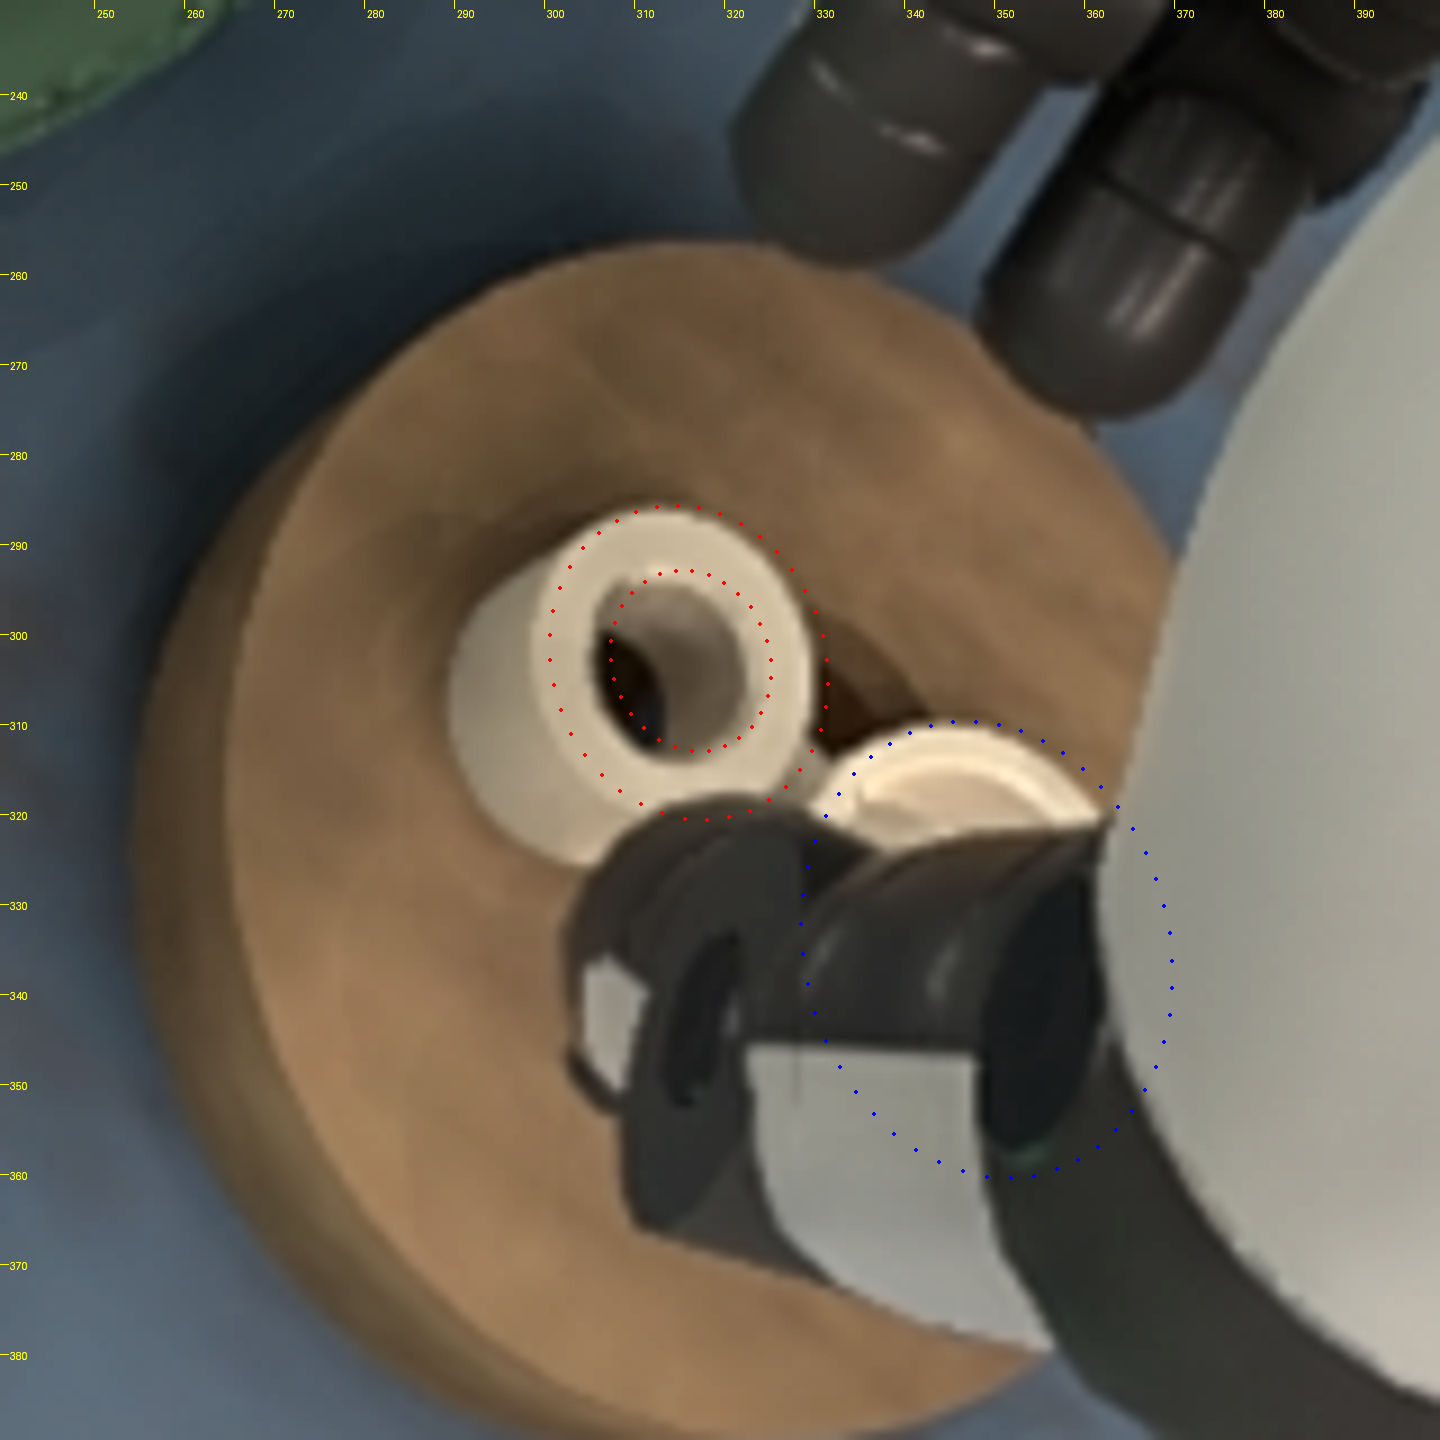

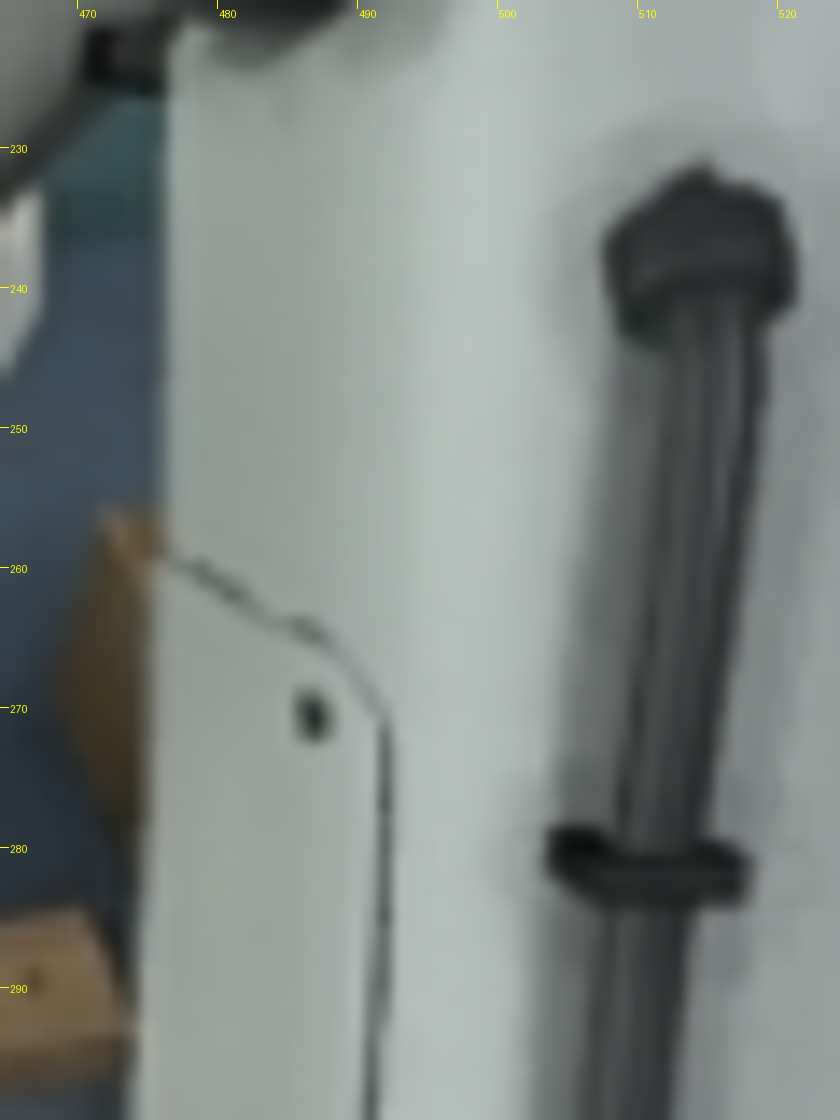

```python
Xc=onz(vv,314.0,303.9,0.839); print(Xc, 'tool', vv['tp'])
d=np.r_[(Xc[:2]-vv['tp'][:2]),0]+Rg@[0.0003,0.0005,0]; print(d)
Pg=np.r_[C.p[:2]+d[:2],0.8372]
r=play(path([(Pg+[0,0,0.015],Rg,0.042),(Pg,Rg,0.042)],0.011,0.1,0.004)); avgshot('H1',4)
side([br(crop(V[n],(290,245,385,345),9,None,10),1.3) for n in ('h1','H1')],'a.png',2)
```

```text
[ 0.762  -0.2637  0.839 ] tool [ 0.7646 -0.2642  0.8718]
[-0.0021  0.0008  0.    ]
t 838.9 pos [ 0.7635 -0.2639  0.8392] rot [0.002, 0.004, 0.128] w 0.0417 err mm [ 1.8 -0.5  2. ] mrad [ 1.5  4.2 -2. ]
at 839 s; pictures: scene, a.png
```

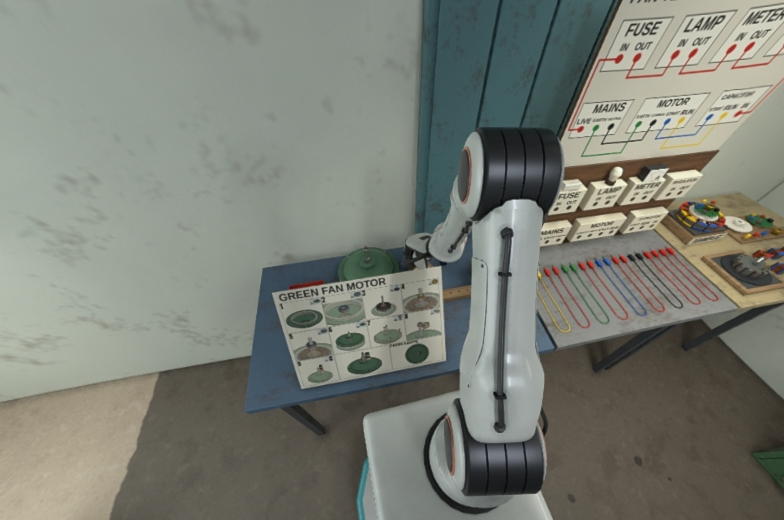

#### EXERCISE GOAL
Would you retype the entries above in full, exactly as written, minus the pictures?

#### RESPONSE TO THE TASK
```python
Xc=onz(vv,314.0,303.9,0.839); print(Xc, 'tool', vv['tp'])
d=np.r_[(Xc[:2]-vv['tp'][:2]),0]+Rg@[0.0003,0.0005,0]; print(d)
Pg=np.r_[C.p[:2]+d[:2],0.8372]
r=play(path([(Pg+[0,0,0.015],Rg,0.042),(Pg,Rg,0.042)],0.011,0.1,0.004)); avgshot('H1',4)
side([br(crop(V[n],(290,245,385,345),9,None,10),1.3) for n in ('h1','H1')],'a.png',2)
```

```text
[ 0.762  -0.2637  0.839 ] tool [ 0.7646 -0.2642  0.8718]
[-0.0021  0.0008  0.    ]
t 838.9 pos [ 0.7635 -0.2639  0.8392] rot [0.002, 0.004, 0.128] w 0.0417 err mm [ 1.8 -0.5  2. ] mrad [ 1.5  4.2 -2. ]
at 839 s; pictures: scene, a.png
```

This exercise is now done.